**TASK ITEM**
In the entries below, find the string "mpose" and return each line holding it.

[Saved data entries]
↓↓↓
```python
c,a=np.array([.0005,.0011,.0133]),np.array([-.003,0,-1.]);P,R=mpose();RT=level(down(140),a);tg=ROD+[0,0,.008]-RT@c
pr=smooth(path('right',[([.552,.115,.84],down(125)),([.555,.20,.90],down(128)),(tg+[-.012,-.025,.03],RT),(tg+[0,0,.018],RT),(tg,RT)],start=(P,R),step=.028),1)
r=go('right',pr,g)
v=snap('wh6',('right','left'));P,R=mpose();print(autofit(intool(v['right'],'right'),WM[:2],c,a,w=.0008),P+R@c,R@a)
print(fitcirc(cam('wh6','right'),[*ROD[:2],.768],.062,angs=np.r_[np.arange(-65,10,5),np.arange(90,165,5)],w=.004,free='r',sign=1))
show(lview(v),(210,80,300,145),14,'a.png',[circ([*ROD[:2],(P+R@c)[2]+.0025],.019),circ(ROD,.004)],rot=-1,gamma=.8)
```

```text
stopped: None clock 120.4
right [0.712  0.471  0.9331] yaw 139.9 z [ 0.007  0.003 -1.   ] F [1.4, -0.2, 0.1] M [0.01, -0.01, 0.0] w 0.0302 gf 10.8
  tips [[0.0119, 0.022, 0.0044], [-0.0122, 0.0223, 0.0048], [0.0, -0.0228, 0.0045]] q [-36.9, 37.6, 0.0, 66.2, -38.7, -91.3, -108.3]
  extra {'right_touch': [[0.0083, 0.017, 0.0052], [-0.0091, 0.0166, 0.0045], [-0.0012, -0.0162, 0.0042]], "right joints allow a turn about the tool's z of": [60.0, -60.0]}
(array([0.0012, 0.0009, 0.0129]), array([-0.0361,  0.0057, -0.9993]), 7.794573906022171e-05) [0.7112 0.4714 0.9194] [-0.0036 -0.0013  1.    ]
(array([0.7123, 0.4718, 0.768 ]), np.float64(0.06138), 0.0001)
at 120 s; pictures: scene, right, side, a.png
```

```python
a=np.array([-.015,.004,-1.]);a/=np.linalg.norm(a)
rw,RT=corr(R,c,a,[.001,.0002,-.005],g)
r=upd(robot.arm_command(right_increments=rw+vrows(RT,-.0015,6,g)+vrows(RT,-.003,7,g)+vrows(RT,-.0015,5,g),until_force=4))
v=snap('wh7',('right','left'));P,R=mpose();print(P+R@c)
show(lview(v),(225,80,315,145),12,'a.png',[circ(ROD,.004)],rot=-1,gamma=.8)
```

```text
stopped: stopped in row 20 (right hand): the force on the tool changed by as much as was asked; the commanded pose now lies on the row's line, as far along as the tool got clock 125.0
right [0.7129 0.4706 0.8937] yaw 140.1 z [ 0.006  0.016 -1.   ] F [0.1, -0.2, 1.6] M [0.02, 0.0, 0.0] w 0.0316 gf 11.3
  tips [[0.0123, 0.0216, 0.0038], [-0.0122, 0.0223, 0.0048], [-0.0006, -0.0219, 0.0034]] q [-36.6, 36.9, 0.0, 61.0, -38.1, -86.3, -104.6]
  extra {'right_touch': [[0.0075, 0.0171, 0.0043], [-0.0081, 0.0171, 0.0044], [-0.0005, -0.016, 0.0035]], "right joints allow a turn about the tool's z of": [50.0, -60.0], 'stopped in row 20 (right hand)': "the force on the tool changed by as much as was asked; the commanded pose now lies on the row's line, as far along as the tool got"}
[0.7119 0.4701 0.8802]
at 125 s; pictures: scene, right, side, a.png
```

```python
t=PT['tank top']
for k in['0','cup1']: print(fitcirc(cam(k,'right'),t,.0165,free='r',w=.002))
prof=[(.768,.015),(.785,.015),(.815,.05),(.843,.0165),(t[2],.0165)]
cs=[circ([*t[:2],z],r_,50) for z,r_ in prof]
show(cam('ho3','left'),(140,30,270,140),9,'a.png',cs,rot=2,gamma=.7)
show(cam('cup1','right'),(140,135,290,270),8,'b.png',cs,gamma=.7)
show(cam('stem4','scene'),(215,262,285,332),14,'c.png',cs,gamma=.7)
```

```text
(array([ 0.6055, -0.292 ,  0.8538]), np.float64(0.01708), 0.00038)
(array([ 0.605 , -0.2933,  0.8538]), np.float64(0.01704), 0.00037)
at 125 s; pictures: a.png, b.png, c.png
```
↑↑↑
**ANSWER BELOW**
c,a=np.array([.0005,.0011,.0133]),np.array([-.003,0,-1.]);P,R=mpose();RT=level(down(140),a);tg=ROD+[0,0,.008]-RT@c
v=snap('wh6',('right','left'));P,R=mpose();print(autofit(intool(v['right'],'right'),WM[:2],c,a,w=.0008),P+R@c,R@a)
v=snap('wh7',('right','left'));P,R=mpose();print(P+R@c)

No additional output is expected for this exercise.